Terence shook his head. He cared very much about Tumnus, really; but sometimes he wished the faun would learn to loosen up a bit.

For a time, the faun and the half-human remained there in ruminative silence.

How much time passed them by, exactly, neither of them knew nor cared much.

But then something very curious came about…something so curious, in fact, that had it not come about in the first place, fate would have taken quite a different turn, for Terence as well as Tumnus. When Terence idly turned his head to look the other direction, he was astonished to discover a white rabbit in the distance, not too dreadfully far from their resting spot. Not just any common white rabbit—but one that walked on its back legs, exactly like a human, and it wore a red waistcoat and gray trousers; and it had a pair of round spectacles perched on the end of its pudgy nose, and carried a pocket watch that was almost as big as its head.

Startled, Terence blinked, but the rabbit turned out to be quite real—as real as he was.

At that time, the White Rabbit was strolling along, whistling a tune to himself, clearly giving mind to none but his own business.

Terence immediately rose to an upright position. "What in the world—?"

"What is it, Terence?" said Tumnus leisurely, without moving from his spot.

Grabbing the faun by his bare shoulder, startling Tumnus into opening his eyes as he did so, Terence pointed out with his free finger and cried, "Look over there, mate!"

"What?" Tumnus queried as he sat up himself. Upon seeing the rabbit, he said nonchalantly, "Oh, Terence, it's only a rabbit." But then noticing the details of the little stranger, the faun's expression of dispassion instantly switched to one of surprise, incredulity, and total and utter bafflement. "With a…coat and a watch?!" he gasped, his eyes widening at the sight.

"Oh, my fur and whiskers!" the White Rabbit exclaimed just then, upon consultation of his watch. "I'm late, I'm late, I'm late!" And with that, he took off at full speed, like his tail was on fire.

"I don't believe it!" said Tumnus, nothing short of stunned.

Even Terence had to admit this was most odd. "What could a rabbit possibly be late for?" the young man wondered, to Tumnus as well as himself. Terence was tempted to run into the castle and fetch Lucy, and perhaps a couple of others as well. But he knew he would lose the White Rabbit in that very instant if he did so; and so he simply leaped to his feet and took off after the quirky little fellow himself, before the Rabbit had completely gone from his sight.

"Hey!" Tumnus protested, immediately springing to his own hooves as well and hurrying swiftly after Terence. "Hey, come back, Terence!"

Paying the faun no heed, Terence called after the White Rabbit, "Mister! Mister, wait!"

But the Rabbit only ran faster, waving his watch about frantically in the air, and Terence and Tumnus could hear him chanting distraughtly: "I'm late, I'm late, for a very important date! No time to say hello—goodbye! I'm late, I'm late, I'm late!"

For such a short, plump fellow, he was remarkably speedy.

"Wait!" Terence called after him again. "Wait, sir!"

At that same moment, Tumnus hollered to Terence, "Terence, come back! Terence!"

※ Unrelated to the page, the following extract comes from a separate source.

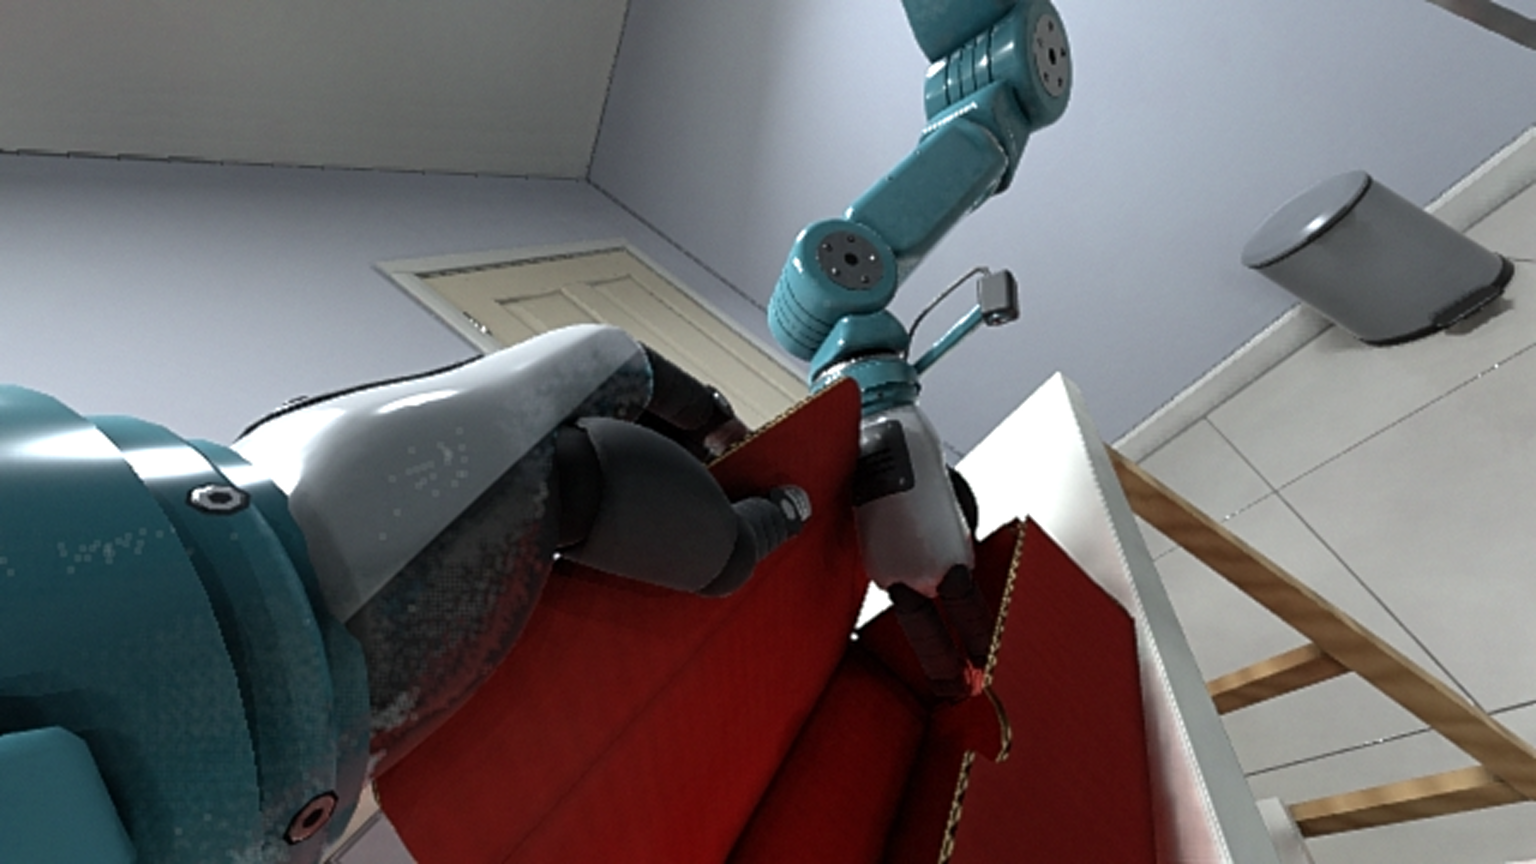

He pursued Terence and the Rabbit all the way across the strip of beach that adjoined the castle, clear down to the wooded area at the far west end, where lush green hills swelled up against the sky; and even then, the Rabbit refused to stop, or slacken his pace in any way. If anything, he simply moved along all the quicker, were such a thing possible.

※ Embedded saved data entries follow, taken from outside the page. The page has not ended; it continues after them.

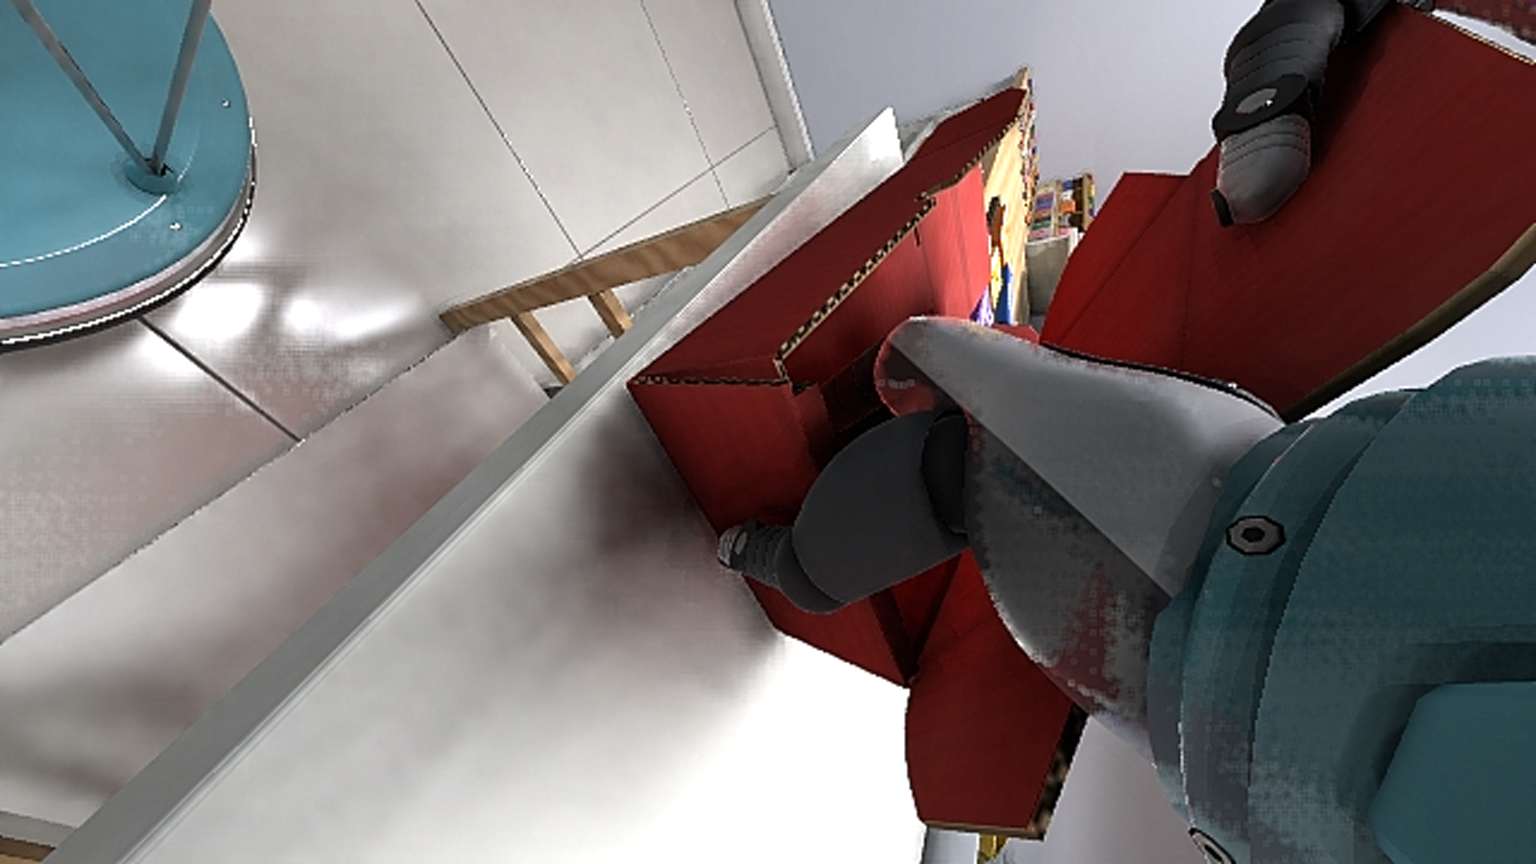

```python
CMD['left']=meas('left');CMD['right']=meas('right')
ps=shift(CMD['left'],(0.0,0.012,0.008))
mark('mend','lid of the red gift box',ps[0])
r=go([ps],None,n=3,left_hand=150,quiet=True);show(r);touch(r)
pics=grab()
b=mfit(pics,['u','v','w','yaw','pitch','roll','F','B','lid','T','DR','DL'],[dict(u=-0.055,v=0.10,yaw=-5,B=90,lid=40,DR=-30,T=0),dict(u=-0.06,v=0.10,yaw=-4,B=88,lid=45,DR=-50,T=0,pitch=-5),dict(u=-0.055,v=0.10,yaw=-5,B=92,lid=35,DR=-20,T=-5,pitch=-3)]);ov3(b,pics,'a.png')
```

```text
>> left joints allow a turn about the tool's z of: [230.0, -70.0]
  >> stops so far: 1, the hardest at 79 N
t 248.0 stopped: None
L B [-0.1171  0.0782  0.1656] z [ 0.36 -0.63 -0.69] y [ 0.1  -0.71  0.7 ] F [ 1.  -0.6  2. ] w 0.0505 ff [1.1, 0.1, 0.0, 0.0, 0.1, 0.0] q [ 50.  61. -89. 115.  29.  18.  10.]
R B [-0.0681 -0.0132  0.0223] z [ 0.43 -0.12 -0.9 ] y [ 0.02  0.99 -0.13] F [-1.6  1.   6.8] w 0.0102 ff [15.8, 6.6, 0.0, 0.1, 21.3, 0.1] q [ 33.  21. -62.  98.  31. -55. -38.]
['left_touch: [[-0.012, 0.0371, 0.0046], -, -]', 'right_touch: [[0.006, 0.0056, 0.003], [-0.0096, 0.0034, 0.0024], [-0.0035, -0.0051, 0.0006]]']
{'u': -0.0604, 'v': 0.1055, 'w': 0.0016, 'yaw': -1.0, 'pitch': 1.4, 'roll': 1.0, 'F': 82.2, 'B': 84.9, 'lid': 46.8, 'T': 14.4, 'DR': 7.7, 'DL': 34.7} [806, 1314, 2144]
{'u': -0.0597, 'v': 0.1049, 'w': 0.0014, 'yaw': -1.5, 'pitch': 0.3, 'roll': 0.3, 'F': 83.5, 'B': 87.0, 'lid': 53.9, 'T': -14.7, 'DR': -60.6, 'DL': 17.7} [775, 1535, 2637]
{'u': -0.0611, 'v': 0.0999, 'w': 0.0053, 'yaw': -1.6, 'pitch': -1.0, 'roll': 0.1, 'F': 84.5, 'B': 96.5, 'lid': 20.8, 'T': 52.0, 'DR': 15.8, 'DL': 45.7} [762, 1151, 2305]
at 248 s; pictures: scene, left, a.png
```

"Hold on there, mate!" said Terence as he followed him into the dense cluster of trees, with Tumnus trailing in the youth's wake. "Not so fast!"

But the White Rabbit shook his head fretfully and wailed, "No, no, no, no, no, no, no, I'm overdue! I'm really in a stew! No time to say goodbye—hello! I'm late, I'm late, I'm late!"

Whatever the little fellow was late for, Terence figured it had to be something extremely important. Otherwise, he wouldn't make such a fuss. Behind Terence, Tumnus continued to call for the young man; but like their company, Terence kept going.

Ultimately, the rabbit disappeared into a small cave, carved in the side of a small mound.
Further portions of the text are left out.